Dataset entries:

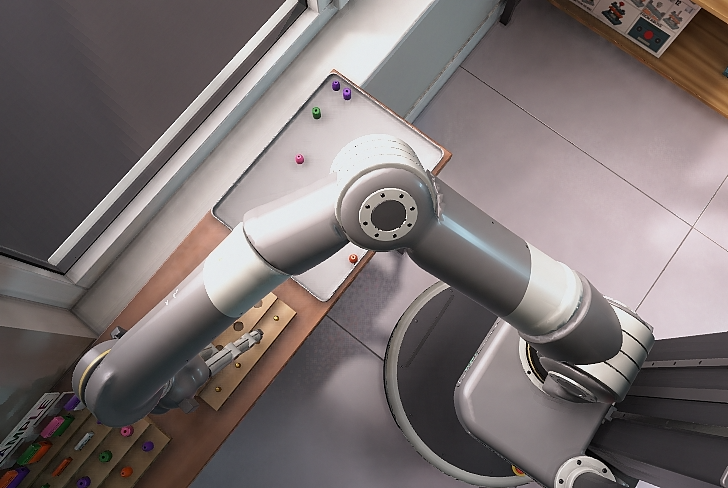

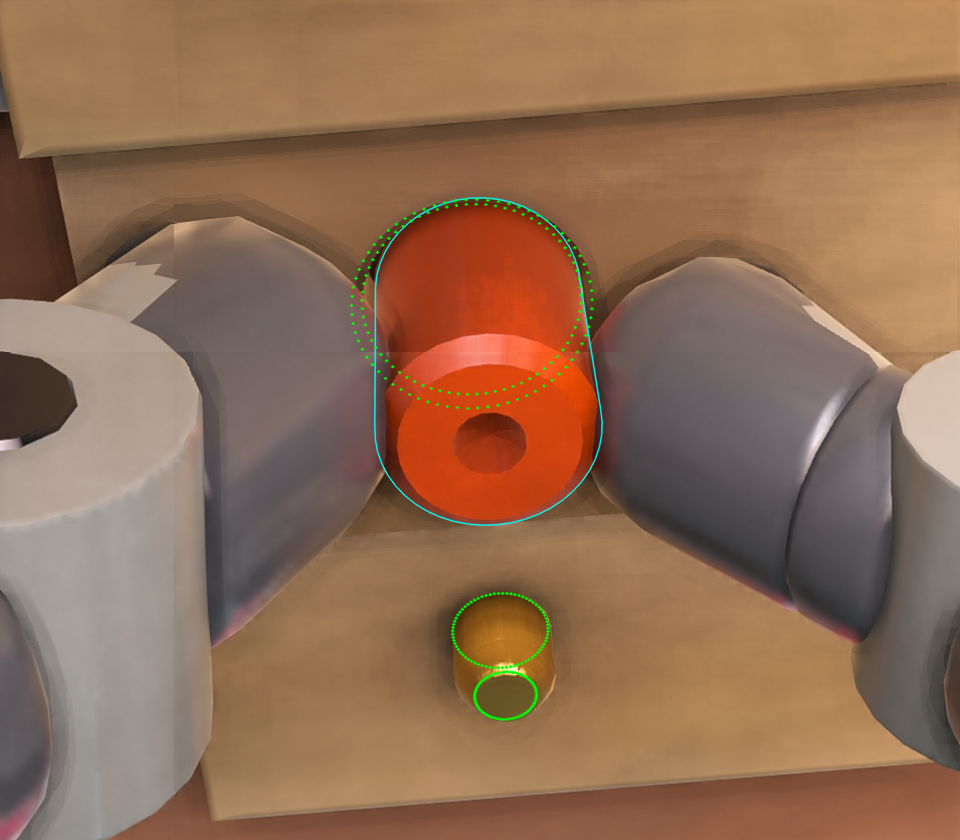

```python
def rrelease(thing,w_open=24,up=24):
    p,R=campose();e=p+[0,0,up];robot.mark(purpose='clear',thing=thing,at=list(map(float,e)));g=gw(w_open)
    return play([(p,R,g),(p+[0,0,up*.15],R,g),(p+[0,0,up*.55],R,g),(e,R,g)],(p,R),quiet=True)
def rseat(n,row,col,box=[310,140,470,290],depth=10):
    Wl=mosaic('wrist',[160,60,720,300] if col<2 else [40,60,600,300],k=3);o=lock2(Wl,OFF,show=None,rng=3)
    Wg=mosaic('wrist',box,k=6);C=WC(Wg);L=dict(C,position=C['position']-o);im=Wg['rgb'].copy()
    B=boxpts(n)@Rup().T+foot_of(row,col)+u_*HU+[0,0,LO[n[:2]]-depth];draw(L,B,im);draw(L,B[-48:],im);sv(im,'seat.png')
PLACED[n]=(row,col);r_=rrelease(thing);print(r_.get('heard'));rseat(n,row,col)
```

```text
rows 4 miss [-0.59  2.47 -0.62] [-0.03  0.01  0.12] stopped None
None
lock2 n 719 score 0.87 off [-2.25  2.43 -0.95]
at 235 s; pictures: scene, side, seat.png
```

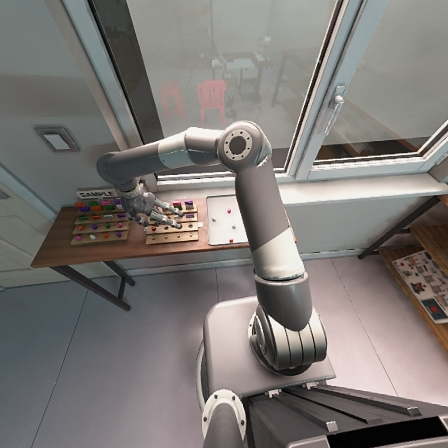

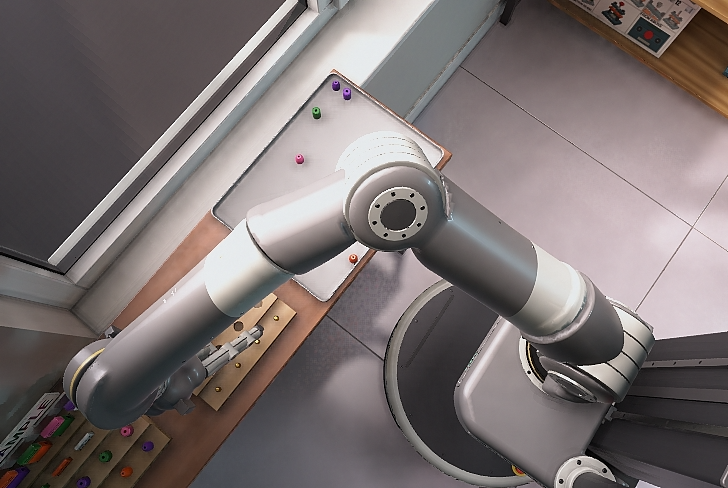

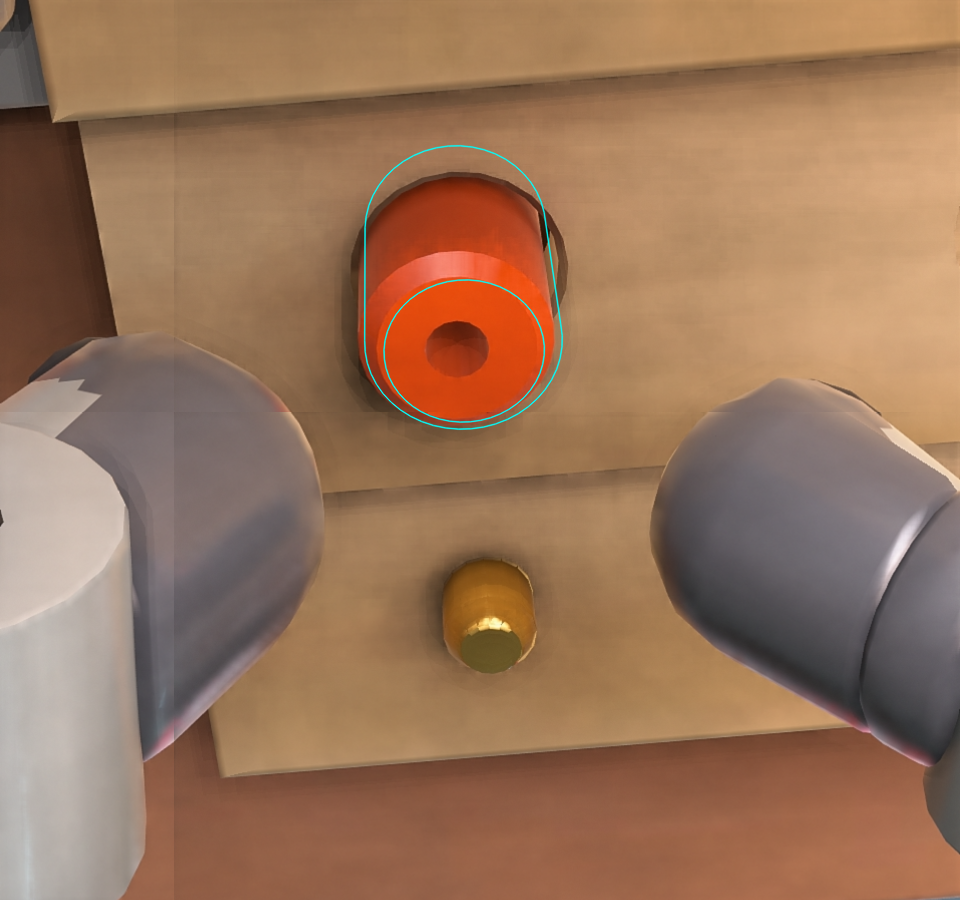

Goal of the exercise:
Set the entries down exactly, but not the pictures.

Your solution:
```python
def rrelease(thing,w_open=24,up=24):
    p,R=campose();e=p+[0,0,up];robot.mark(purpose='clear',thing=thing,at=list(map(float,e)));g=gw(w_open)
    return play([(p,R,g),(p+[0,0,up*.15],R,g),(p+[0,0,up*.55],R,g),(e,R,g)],(p,R),quiet=True)
def rseat(n,row,col,box=[310,140,470,290],depth=10):
    Wl=mosaic('wrist',[160,60,720,300] if col<2 else [40,60,600,300],k=3);o=lock2(Wl,OFF,show=None,rng=3)
    Wg=mosaic('wrist',box,k=6);C=WC(Wg);L=dict(C,position=C['position']-o);im=Wg['rgb'].copy()
    B=boxpts(n)@Rup().T+foot_of(row,col)+u_*HU+[0,0,LO[n[:2]]-depth];draw(L,B,im);draw(L,B[-48:],im);sv(im,'seat.png')
PLACED[n]=(row,col);r_=rrelease(thing);print(r_.get('heard'));rseat(n,row,col)
```

```text
rows 4 miss [-0.59  2.47 -0.62] [-0.03  0.01  0.12] stopped None
None
lock2 n 719 score 0.87 off [-2.25  2.43 -0.95]
at 235 s; pictures: scene, side, seat.png
```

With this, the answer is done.